Ce mercredi 11 mars 2015 marque le quatrième anniversaire de la catastrophe nucléaire de Fukushima.
Le 11 Mars 2011, un des plus terribles séismes de l’histoire du Japon provoquait un gigantesque tsunami qui tuait plus de 18.000 personnes le long de la côte nord-est du pays. Ce dernier provoquait également la destruction partielle de la centrale nucléaire de Fukushima Daiichi, centrale dont le nettoyage du site prendra au minimum quatre décennies pour un coût économique encore très difficile à quantifier.

Quatre ans après, sur le site, la situation est bien loin d’être revenue à la normale. Plus de 130 000 citoyens japonais ont été évacués de la zone irradiée. Pour la grande majorité d’entre eux, il ne retrouveront jamais leur foyer. Les effets sur la santé de la population locale sont terribles, comme l’augmentation des cancers de la thyroïde, en particulier chez les enfants, de même que les impacts sur l’économie locale : de nombreux produits chimiques radioactifs contaminent les eaux, le sol, les plantes et les animaux, les aliments produits localement sont impropres à la consommation et la pêche continue d’être strictement interdite au large de Fukushima.

Les écologistes ont toujours combattu l’énergie nucléaire, énergie beaucoup trop dangereuse et économiquement non viable. L’annonce récente du groupe nucléaire français Areva, accablé par une lourde dette et souffrant de toute une série de problèmes (manque de commandes, retards à la chaîne dans les nouveaux projets comme EPR, scandales juridiques et financiers…) illustre parfaitement cette impasse nucléaire, qui n’est absolument pas une solution d’avenir pour l’Europe et au-delà.

Cependant, malgré la catastrophe de Fukushima, de nombreux gouvernements et responsables de l’UE continuent de se prosterner devant le lobby nucléaire, acceptant de consacrer une grande quantité de subventions européennes (comme récemment au Royaume-Uni avec la centrale d’Hinkley Point C) et présentant l’énergie nucléaire comme une d’énergie propre, au coût carbone faible et donc susceptible de répondre au défi climatique.

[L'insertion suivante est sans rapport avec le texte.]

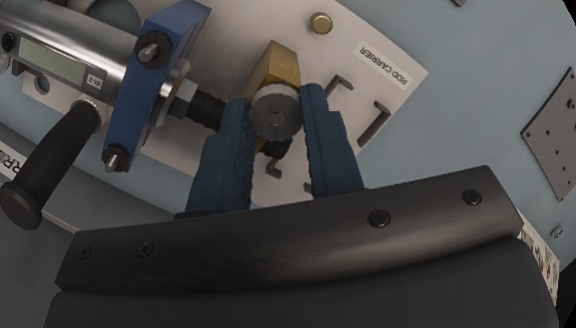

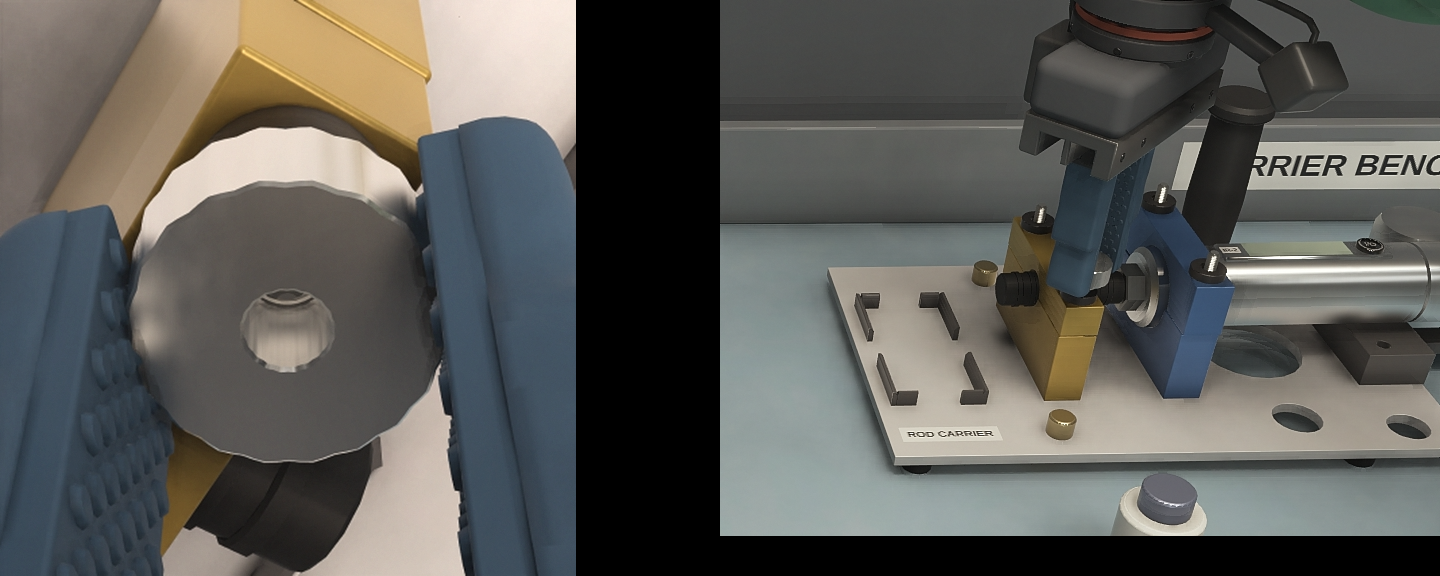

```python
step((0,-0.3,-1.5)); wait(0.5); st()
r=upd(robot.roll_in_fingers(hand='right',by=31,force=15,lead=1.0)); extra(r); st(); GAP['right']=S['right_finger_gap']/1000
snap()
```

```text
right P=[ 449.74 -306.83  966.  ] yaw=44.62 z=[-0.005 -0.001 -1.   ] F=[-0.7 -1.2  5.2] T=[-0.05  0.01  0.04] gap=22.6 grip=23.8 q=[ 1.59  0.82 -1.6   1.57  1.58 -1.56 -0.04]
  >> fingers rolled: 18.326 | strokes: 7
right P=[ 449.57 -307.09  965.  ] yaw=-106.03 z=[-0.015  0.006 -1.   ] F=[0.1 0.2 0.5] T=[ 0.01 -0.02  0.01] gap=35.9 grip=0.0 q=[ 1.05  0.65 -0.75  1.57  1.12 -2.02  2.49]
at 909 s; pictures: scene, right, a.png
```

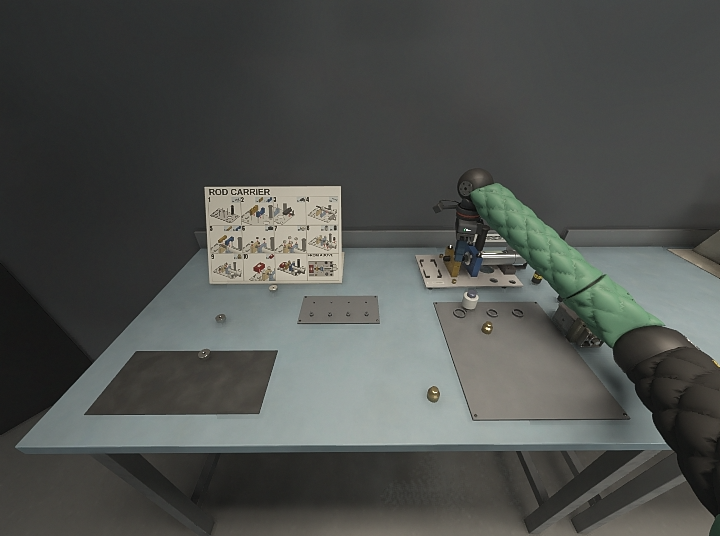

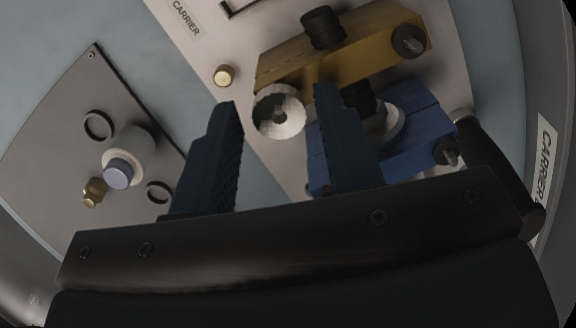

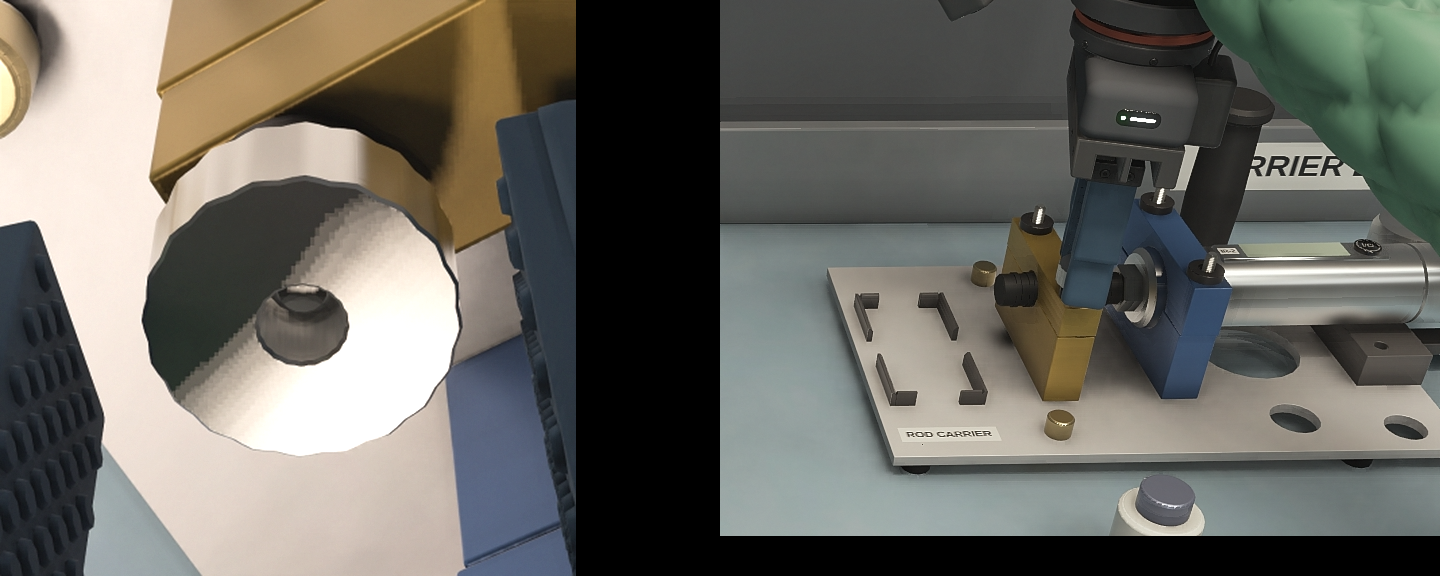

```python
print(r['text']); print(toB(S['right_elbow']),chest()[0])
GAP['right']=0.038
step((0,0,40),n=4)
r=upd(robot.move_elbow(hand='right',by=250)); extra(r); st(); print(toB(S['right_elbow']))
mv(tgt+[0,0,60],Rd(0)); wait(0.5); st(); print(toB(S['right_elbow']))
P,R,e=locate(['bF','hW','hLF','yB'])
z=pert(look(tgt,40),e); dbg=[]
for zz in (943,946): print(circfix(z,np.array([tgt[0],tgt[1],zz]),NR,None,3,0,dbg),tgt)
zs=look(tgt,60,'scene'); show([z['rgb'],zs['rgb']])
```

Alors que l’UE vient de renouveler ses instances, il est grand temps aujourd’hui pour l’Europe de développer un nouveau modèle énergétique faisant enfin sens: un modèle efficace, abordable, sûr et permettant de lutter contre le changement climatique. C’est tout le combat du groupe des Verts au Parlement européen qui milite pour une union de l’énergie « verte ». L’Europe a tout le potentiel pour devenir numéro un mondial des énergies renouvelables, encore faut-il que la Commission européenne et son vice-président en charge de l’union de l’énergie, Maroš Šef?ovi?, soient proactifs sur la question. Tout est affaire de volonté politique. Le quatrième anniversaire de la catastrophe de Fukushima vient tristement nous rappeler que nous ne sommes absolument pas à l’abri d’un tel cataclysme en Europe, comme à Fessenheim en Alsace où la plus ancienne centrale de France souffre de problèmes techniques récurents et doit être fermée. Il est donc urgent de tourner le dos au nucléaire pour investir massivement dans les renouvelables.

En attendant, ce 11 mars 2015, les écologistes se sont donnés rendez-vous pour la commémoration de Fukushima à Strasbourg, sur le Pont de l’Abattoir, en présence des eurodéputés du groupe des Verts.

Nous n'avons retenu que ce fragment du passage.